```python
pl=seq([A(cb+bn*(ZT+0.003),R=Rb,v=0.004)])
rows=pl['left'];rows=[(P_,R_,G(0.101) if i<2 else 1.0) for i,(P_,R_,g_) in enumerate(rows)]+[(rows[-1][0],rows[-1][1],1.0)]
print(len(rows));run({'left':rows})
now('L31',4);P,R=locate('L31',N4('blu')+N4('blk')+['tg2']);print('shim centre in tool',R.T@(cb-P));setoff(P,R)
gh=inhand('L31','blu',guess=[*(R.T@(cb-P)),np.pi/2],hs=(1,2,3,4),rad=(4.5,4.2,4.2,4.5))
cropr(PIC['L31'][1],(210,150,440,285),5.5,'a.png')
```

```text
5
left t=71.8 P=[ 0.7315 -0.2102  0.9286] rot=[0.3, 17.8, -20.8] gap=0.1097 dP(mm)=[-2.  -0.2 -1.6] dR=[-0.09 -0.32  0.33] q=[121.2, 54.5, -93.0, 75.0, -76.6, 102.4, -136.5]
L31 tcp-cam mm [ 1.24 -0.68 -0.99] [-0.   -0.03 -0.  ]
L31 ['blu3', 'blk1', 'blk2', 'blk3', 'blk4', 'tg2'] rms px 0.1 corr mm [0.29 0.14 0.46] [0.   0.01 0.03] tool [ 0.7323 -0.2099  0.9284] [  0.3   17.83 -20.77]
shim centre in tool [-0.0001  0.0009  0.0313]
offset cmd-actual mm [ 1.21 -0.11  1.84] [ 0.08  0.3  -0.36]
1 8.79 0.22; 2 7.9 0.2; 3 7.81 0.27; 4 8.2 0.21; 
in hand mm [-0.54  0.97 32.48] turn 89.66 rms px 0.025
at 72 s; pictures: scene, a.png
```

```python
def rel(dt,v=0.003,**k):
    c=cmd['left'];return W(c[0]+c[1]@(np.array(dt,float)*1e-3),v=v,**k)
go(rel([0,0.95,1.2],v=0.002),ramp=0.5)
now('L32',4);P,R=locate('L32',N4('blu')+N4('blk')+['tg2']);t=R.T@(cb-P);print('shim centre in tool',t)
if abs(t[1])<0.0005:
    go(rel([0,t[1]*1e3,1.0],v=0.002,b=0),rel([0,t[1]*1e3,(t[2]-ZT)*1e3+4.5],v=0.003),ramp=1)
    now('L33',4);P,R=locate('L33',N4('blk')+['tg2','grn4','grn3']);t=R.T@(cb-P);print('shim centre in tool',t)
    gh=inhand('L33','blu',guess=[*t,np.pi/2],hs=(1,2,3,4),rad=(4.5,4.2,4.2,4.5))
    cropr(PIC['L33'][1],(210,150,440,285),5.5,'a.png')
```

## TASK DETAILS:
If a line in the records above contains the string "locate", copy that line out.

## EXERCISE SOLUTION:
now('L31',4);P,R=locate('L31',N4('blu')+N4('blk')+['tg2']);print('shim centre in tool',R.T@(cb-P));setoff(P,R)
now('L32',4);P,R=locate('L32',N4('blu')+N4('blk')+['tg2']);t=R.T@(cb-P);print('shim centre in tool',t)
    now('L33',4);P,R=locate('L33',N4('blk')+['tg2','grn4','grn3']);t=R.T@(cb-P);print('shim centre in tool',t)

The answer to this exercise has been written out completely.